Devemos sempre ter consciência da distinção entre problemas ligados à nossa
contribuição pessoal para produção do conhecimento científico e os problemas ligados
às teorias científicas, aos argumentos científicos.

-2ª TESE – DA RELEVÂNCIA DE UMA EPISTEMOLOGIA OBJETIVISTA


A segunda categoria de problemas, aquela relativa aos produtos produzidos é
mais importante que a primeira.
O estudo dos produtos é muito mais importante que o estudo da produção,
mesmo para uma compreensão da produção e de seus métodos.

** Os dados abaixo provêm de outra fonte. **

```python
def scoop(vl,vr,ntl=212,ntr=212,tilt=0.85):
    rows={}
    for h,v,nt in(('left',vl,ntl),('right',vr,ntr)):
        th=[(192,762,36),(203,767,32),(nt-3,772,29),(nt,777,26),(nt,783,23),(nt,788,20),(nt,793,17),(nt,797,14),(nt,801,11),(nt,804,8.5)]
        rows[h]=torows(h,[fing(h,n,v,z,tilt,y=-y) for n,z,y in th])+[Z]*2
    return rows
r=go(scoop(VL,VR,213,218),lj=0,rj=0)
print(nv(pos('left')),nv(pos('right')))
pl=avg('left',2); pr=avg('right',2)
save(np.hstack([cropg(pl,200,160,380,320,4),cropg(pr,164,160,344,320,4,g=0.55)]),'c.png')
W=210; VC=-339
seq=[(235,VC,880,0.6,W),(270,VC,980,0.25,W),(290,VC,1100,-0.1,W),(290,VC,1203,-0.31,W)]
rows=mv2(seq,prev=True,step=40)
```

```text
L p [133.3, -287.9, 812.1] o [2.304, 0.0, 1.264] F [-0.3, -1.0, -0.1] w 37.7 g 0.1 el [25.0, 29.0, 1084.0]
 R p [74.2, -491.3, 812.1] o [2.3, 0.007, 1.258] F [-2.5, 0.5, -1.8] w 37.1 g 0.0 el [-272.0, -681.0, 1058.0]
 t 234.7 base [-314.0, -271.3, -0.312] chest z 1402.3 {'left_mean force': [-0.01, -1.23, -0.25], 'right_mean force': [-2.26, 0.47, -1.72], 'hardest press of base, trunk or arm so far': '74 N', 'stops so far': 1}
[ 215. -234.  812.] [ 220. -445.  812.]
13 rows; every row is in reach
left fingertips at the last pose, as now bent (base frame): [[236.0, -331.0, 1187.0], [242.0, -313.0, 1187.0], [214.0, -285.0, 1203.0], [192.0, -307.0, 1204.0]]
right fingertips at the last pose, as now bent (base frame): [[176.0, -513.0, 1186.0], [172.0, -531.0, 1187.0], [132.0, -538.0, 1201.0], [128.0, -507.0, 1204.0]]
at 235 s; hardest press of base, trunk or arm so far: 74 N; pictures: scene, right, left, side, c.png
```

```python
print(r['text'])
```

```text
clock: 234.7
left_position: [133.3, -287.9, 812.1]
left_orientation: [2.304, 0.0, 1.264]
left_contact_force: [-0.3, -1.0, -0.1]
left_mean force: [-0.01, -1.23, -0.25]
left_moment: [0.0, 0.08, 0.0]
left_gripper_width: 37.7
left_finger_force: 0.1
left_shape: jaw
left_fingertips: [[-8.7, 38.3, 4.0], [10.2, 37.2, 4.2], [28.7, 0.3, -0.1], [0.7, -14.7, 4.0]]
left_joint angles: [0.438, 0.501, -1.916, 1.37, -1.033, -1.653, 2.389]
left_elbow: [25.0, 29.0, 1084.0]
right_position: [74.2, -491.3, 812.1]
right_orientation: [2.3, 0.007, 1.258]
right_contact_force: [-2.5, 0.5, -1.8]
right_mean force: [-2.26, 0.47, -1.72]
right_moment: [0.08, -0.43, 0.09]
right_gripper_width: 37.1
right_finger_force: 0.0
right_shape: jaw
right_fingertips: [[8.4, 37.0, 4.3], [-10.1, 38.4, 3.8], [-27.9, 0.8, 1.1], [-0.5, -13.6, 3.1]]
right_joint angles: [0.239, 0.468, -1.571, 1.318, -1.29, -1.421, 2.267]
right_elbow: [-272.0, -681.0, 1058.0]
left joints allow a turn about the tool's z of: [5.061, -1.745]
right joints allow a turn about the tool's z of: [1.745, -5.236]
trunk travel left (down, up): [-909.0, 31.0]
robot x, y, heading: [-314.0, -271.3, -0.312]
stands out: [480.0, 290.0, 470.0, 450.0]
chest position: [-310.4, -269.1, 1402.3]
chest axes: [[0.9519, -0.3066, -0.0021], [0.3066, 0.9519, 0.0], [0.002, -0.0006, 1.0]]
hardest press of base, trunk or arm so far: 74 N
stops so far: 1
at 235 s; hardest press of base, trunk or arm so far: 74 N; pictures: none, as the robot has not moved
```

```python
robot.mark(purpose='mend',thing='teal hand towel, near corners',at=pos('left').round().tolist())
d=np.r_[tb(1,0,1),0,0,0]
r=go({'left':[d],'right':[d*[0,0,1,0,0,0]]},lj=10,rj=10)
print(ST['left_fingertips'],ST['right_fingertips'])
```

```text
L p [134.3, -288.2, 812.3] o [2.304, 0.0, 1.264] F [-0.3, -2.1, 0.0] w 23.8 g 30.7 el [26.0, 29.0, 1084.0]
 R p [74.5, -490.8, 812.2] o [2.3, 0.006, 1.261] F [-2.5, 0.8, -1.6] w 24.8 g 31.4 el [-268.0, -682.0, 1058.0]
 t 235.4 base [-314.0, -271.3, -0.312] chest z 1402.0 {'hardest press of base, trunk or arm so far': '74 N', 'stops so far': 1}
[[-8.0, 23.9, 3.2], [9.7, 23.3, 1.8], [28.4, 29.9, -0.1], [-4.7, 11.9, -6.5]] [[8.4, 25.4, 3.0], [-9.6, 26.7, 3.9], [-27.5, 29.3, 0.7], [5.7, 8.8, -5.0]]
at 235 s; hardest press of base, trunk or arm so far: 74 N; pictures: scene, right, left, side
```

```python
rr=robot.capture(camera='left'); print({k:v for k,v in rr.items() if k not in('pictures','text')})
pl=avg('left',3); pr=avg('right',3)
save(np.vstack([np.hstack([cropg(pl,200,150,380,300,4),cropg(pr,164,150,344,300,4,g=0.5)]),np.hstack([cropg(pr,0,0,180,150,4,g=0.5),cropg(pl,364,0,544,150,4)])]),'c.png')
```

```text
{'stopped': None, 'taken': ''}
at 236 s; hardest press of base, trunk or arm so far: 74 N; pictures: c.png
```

-3ª TESE – UMA ESPISTEMOLOGIA OBJETIVISTA PODE AJUDAR A LANÇAR LUZ


SOBRE OS PROCESSOS SUBJETIVOS DE PENSAMENTO DOS CIENTISTAS.
Os problemas da segunda categoria são básicos para compreender os
problemas de produção. Podemos aprender mais sobre o comportamento de
produção estudando os próprios produtos.
Podemos aprender, acerca da heurística (ciência que tem por objeto a
descoberta dos fatos) e da metodologia estudando teorias pró e contra. Podemos
aprender muito do comportamento e da psicologia partindo do estudo dos produtos.
- abordagem objetiva – do terceiro mundo. Parte dos efeitos;
- abordagem subjetiva – do segundo mundo, behaviorista, psicológica,
sociológica do conhecimento científico. É causal.
Em todas as ciências a abordagem comum vem dos efeitos para as causas. O
efeito suscita o problema.

3) A Objetividade e Autonomia do Terceiro Mundo

Segundo Popper, razão para errônea abordagem subjetiva é o fato, por


exemplo, de que um livro nada é sem um leitor. Essa concepção é errada. Um ninho de
vespa é um ninho de vespa mesmo depois de abandonado.
Os livros ou uma biblioteca conterão conhecimento objetivo (verdadeiro ou
falso, útil ou inútil) e não é o fato de alguém o ler que vai o transformar em um livro.
Ele é um livro, independentemente do fato de alguém o ler ou não. Para pertencer ao
terceiro mundo o livro deve ser apenas capaz de ser aprendido.
A ideia de autonomia é central na teoria do Autor. Autonomia no sentido de
que apesar de o terceiro mundo ser uma criação humana, dele decorre, ainda que sem
intenção, outras interações, outros problemas.
A autonomia é apenas parcial, os novos problemas levam a novas criações ou
construções e podem assim acrescentar novos objetos ao terceiro mundo. E cada um
desses fatos criará novos fatos não pretendidos, novos problemas inesperados e novas
refutações.
O processo pode ser assim descrito:
P1(problema) – TT (teste teórico) – EE (eliminação erros) - P2(outro problema)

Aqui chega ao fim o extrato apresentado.